Once the mushrooms are grown, they are able to use every last one of them. Any ugly mushrooms are used to make Oyster Mushroom Powder – a delicious Umami-like powder that can be added to dishes (again, look out for this in Tyneside Cinema Bar Cafe menu) for extra nutrition and flavour. John – and his harshest critic, his wife – recommend adding it to a Spaghetti Bolognese. Other local businesses are also using YMCA Urban Mushrooms in lots of wonderful ways – you might find them on Ouseburn-based Cook House’s menu or in Flat Caps’ ingenious whiskey-made-from-mushrooms! Further afield, (sister company to YMCA Urban Mushrooms) the Espresso Mushroom Company have found themselves onto the shelves of Selfridges and YMCA Urban Mushrooms are even getting shipped down to Kew Gardens!

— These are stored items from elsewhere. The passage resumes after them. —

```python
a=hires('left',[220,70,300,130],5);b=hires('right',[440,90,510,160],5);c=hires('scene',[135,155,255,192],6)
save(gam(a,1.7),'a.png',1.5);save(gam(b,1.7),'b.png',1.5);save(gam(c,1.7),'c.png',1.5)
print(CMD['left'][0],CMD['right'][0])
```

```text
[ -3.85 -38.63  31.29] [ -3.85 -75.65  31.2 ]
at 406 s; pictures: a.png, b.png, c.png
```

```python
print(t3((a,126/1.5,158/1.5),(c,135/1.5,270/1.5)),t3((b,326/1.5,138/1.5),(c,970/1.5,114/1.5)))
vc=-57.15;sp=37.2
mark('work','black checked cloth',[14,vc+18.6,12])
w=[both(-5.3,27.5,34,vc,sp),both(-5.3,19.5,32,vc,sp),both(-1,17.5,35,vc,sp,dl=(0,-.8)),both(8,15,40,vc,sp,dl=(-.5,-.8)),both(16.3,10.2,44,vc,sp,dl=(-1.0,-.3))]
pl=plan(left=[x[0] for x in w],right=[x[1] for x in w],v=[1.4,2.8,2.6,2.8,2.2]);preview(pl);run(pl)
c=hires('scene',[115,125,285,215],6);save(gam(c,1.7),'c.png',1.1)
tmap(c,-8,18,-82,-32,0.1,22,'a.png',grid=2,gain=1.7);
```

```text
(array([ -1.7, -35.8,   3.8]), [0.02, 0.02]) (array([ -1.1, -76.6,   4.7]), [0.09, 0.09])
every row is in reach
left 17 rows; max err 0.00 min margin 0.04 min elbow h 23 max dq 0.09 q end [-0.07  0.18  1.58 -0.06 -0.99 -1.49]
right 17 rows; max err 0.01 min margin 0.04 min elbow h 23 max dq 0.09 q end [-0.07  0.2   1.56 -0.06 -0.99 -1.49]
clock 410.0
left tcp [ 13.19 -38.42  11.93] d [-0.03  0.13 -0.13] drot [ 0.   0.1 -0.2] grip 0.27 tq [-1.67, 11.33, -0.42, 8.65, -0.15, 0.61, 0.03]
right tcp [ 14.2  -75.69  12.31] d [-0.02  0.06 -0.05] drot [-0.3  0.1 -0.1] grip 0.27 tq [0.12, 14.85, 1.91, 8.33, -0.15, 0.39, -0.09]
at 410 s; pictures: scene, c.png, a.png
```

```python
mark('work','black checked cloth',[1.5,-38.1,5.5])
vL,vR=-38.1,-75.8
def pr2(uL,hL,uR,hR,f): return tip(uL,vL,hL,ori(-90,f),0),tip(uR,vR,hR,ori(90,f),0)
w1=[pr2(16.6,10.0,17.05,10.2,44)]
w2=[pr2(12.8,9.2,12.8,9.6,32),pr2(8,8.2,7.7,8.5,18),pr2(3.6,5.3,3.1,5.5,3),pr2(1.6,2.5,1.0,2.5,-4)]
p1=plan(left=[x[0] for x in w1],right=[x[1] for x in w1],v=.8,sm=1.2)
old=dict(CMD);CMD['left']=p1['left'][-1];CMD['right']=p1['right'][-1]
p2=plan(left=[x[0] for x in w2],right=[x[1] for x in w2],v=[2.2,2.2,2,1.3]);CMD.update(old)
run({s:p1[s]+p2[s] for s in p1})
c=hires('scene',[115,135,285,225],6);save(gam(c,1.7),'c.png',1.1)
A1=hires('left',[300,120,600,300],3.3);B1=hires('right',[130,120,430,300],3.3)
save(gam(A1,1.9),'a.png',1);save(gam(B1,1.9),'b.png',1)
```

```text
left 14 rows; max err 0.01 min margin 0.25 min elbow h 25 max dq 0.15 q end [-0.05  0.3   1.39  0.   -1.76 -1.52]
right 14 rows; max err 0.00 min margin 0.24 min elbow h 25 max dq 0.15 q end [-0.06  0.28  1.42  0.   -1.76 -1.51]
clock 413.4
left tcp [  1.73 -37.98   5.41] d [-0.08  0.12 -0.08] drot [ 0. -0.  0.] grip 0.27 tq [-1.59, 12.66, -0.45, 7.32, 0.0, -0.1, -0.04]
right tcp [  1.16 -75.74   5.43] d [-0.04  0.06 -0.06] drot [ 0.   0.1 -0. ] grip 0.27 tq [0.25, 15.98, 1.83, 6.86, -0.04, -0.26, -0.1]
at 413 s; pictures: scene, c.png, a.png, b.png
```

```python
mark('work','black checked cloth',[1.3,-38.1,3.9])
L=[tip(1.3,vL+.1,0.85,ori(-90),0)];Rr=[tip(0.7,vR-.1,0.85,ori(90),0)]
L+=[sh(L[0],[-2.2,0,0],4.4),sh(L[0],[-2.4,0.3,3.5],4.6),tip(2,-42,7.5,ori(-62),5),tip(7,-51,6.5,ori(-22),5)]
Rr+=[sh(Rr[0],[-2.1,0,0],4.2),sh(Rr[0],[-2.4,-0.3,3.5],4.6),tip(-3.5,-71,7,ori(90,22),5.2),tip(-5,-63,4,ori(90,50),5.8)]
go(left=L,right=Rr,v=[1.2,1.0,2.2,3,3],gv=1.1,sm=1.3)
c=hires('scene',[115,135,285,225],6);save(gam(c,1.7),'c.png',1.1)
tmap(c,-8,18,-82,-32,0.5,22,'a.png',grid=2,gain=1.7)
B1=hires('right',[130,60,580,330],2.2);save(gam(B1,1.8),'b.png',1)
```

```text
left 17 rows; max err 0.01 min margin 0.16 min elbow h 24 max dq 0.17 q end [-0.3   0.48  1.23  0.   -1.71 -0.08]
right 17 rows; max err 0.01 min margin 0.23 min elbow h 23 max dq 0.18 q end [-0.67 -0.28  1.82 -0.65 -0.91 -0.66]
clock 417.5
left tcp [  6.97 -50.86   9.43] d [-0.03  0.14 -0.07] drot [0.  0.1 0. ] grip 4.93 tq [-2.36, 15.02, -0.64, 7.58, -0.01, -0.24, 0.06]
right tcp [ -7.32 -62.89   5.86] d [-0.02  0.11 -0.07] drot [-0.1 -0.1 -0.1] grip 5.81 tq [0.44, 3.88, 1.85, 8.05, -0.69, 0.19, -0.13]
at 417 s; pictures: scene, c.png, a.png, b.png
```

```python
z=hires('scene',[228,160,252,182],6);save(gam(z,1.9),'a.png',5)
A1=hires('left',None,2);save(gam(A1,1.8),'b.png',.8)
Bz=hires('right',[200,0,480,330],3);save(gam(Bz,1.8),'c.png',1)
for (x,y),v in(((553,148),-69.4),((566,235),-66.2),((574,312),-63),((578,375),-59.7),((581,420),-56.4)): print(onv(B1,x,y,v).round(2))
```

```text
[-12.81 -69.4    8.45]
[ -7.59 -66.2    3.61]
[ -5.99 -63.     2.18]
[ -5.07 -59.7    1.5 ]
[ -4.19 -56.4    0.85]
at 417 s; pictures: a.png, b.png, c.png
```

Once the mushrooms are all used up, the remaining soil makes a brilliant compost – as discovered by a local (and competitive) gardener whose mushroom soil-grown vegetables gained a prize for being impressively large! The compost also goes to the upkeep of the allotments up at Gibside, the stunning National Trust property on the edge of Newcastle.



According to John, Urban Mushroom have tapped into a community of environmentalists and local business owners in Newcastle that have a culture of helping each other out instead of competing – with the aim of all remaining economically viable. As Calvin says, ‘This mirrors the founders of the YMCA who were the big industrialists of the time’, who used their wealth to establish the organisation, give back to the community, and help to ensure everyone could feel valued in society. That seems like a lovely full-circle for YMCA Urban Mushrooms.
Next time you order something with mushrooms in from Tyneside Cinema Bar Cafe, you might think of how your locally sourced, organically grown ‘shrooms are giving back to the North East community – and you can feel pretty good about yourself as you chow down.